The damage, degeneration, or death of neurons depending on different areas of the brain causes a variety of incurable and irreversible neurodegenerative diseases. Progressively, a decrease in cognitive functions has been associated with reduced necessary movement, compromised well-being, and lower life satisfaction (Davenport et al., 2023). Arginine as a semi-essential amino acid is an important player in a biological process that is expected to be strongly related to health and disease. Arginine serves as a biological substrate for some neuronal enzymes in the brain, including nitric oxide synthase (nNOS), arginase, arginine decarboxylase (ADC), and arginine-glycine aminotransferase (AGAT). These enzymes are responsible for metabolizing this small molecule to produce vital metabolites including nitric oxide (NO), urea, ornithine, agmatine, and creatine respectively (Rath et al., 2014). Arginine and their endogenous metabolites directly or indirectly participated in a broad range of physiological functions, including cerebral blood flow, cell hemostasis, cell proliferation, neurogenesis, neuroplasticity, regeneration, modulation of neurotransmitters, energy production, immune response, and extracellular matrix remodeling. Arginine metabolites are known as cellular messengers, especially NO which serves as a retrograde/multimodal brain transmitter (Garthwaite, 2019). Moreover, agmatine and creatine have neuroprotective effects and act like a neurotransmitter to modulate the release of GABA, glutamate, and dopamine (Béard and Braissant, 2010; Xu et al., 2018). Arginine is a building block for protein synthesis and is involved in the structure of the neuropeptide of vasopressin that is produced in specific neurons in the hypothalamus to release from the neurohypophysis. Vasopressin is responsible for cardiovascular regulation and neuropsychiatric conditions. Arginine participates in the body structure of cell-penetrating peptides (CPPs) such as arginine-rich peptides (ARPs).

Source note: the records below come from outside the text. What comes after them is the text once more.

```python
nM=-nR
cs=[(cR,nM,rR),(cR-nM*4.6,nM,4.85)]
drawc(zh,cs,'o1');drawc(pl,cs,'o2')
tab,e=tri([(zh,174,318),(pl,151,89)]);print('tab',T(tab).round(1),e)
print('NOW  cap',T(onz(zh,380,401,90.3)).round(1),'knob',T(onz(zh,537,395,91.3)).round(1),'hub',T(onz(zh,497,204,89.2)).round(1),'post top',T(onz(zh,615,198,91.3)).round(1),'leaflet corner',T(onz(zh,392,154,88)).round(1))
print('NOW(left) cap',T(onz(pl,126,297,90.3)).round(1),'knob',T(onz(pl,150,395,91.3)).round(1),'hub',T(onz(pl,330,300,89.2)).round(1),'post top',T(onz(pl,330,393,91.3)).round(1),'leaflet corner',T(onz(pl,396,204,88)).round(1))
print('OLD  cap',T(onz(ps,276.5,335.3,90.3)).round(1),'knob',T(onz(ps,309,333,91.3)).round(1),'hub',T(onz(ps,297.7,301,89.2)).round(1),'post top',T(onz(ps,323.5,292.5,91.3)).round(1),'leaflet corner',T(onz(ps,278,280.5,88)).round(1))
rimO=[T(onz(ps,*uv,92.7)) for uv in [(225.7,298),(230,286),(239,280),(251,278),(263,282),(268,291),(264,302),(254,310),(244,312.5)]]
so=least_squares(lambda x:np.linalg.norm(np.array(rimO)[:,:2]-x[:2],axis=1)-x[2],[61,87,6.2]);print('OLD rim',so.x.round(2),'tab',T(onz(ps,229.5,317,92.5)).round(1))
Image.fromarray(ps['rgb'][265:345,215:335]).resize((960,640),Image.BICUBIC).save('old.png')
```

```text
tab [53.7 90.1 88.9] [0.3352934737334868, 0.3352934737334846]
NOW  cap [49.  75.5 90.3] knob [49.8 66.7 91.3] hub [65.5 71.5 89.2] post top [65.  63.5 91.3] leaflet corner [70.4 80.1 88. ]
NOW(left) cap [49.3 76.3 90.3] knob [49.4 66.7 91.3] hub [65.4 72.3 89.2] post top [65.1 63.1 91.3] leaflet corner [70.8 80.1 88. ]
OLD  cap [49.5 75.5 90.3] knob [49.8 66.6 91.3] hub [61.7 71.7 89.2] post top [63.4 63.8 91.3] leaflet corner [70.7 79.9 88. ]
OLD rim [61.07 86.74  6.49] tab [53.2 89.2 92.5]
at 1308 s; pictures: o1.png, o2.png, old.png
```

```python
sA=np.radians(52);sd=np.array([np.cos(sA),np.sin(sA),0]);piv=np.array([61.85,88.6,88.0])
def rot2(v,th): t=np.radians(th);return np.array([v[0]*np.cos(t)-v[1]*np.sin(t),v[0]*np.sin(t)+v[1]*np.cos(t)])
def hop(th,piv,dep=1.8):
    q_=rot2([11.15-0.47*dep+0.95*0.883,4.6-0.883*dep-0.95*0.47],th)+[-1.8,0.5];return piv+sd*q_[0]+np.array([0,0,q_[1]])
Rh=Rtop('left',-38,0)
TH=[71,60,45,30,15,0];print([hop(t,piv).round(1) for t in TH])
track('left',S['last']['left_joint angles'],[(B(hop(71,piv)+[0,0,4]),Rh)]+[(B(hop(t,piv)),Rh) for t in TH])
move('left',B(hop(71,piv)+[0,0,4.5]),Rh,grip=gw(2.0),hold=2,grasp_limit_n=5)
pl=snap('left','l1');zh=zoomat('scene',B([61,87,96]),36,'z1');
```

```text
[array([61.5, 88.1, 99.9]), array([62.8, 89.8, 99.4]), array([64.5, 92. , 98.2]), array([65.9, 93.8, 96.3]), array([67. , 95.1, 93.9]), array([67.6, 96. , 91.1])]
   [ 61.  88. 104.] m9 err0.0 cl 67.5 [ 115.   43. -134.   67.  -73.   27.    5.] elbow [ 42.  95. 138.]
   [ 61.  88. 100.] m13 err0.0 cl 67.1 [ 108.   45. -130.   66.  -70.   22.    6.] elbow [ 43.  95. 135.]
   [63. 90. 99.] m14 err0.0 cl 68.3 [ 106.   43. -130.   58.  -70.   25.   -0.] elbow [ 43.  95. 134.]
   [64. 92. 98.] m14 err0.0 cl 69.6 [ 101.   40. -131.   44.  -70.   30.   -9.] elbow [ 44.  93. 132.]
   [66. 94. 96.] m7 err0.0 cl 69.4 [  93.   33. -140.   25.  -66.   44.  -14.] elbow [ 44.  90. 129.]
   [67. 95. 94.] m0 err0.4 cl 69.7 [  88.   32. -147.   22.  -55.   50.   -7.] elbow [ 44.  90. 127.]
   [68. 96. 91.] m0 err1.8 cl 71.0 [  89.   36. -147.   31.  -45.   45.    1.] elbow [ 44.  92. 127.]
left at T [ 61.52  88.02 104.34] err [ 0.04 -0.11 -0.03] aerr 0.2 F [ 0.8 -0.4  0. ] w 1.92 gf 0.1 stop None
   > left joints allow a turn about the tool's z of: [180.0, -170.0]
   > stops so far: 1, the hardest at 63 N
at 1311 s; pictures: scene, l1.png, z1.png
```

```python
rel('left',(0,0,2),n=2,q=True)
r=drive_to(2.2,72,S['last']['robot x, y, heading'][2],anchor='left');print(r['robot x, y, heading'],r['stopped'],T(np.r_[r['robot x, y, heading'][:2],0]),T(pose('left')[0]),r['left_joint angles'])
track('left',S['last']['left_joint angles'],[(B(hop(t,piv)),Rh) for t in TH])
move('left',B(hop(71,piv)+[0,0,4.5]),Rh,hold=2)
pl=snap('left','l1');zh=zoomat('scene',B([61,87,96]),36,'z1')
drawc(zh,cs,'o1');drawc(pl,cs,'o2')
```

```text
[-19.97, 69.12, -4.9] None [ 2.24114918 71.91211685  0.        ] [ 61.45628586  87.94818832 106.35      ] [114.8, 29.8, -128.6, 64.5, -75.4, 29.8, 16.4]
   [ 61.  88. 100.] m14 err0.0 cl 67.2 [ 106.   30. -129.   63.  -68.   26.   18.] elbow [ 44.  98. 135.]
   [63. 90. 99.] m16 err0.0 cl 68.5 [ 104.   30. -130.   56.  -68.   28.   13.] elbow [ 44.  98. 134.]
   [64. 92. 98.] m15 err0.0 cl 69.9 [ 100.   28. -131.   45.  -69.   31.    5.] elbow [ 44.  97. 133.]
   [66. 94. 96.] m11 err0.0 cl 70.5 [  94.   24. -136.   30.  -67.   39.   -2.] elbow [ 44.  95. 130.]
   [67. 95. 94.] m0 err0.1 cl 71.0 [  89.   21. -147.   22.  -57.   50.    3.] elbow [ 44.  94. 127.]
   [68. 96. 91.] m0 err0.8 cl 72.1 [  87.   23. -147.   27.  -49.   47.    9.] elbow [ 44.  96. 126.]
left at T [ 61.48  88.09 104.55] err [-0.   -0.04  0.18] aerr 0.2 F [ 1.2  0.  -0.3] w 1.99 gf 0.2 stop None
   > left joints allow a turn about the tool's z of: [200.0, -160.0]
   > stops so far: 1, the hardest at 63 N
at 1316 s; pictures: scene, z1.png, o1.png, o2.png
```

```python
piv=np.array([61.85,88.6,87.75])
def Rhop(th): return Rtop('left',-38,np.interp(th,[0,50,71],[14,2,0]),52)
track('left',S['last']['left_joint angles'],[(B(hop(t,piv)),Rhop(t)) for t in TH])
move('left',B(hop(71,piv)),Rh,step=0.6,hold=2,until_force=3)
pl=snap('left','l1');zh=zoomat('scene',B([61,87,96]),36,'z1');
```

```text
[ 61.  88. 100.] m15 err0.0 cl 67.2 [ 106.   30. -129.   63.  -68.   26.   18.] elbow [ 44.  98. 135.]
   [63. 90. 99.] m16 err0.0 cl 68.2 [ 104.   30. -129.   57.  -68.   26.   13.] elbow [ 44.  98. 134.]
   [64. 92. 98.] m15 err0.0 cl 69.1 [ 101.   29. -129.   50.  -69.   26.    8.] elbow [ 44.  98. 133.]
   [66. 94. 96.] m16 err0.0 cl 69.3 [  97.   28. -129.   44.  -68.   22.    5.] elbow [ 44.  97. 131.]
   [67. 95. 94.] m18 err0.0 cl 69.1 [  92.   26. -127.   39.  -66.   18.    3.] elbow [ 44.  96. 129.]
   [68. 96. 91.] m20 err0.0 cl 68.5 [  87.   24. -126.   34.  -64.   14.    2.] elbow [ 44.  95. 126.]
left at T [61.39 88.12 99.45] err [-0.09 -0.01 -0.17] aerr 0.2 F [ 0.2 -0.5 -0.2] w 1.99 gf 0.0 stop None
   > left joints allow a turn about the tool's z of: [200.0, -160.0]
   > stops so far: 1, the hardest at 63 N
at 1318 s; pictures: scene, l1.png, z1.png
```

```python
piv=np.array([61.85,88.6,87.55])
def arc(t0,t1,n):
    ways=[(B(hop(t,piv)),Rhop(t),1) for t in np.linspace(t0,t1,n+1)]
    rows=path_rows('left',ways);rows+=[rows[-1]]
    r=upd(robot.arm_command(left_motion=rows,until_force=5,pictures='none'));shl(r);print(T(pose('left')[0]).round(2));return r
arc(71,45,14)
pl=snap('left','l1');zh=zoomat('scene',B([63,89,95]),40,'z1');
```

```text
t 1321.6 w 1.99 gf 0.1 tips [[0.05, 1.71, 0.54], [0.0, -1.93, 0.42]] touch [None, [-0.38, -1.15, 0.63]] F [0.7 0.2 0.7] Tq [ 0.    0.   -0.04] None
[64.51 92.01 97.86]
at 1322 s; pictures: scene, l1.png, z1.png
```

ARPs can represent a powerful delivery system for different types of agents such as DNA, RNA, miRNA, siRNA, PNA, peptides, small molecules, liposomes, and nanoparticles, which fulfil various applications such as gene vaccines, gene editing, neuroprotective drugs, and imaging (Geng et al., 2022). ARPs have also been developed as therapeutics for Alzheimer's disease (AD), Parkinson's disease (PD), amyotrophic lateral sclerosis (ALS), and Huntington's disease (HD) in previous experimental in vitro and in vivo studies (Table 1). The neuroprotective properties of ARPs are associated with their ability to transport diverse cargoes across the blood-brain barrier (BBB), their mechanism of action, and modulating immune responses (Macdougall et al., 2020h). This review provides an overview of the unique biochemical features of arginine and describes how ARPs and ARP-derived peptides, due to their arginine residues provide potential therapeutics to target a range of neurodegenerative diseases.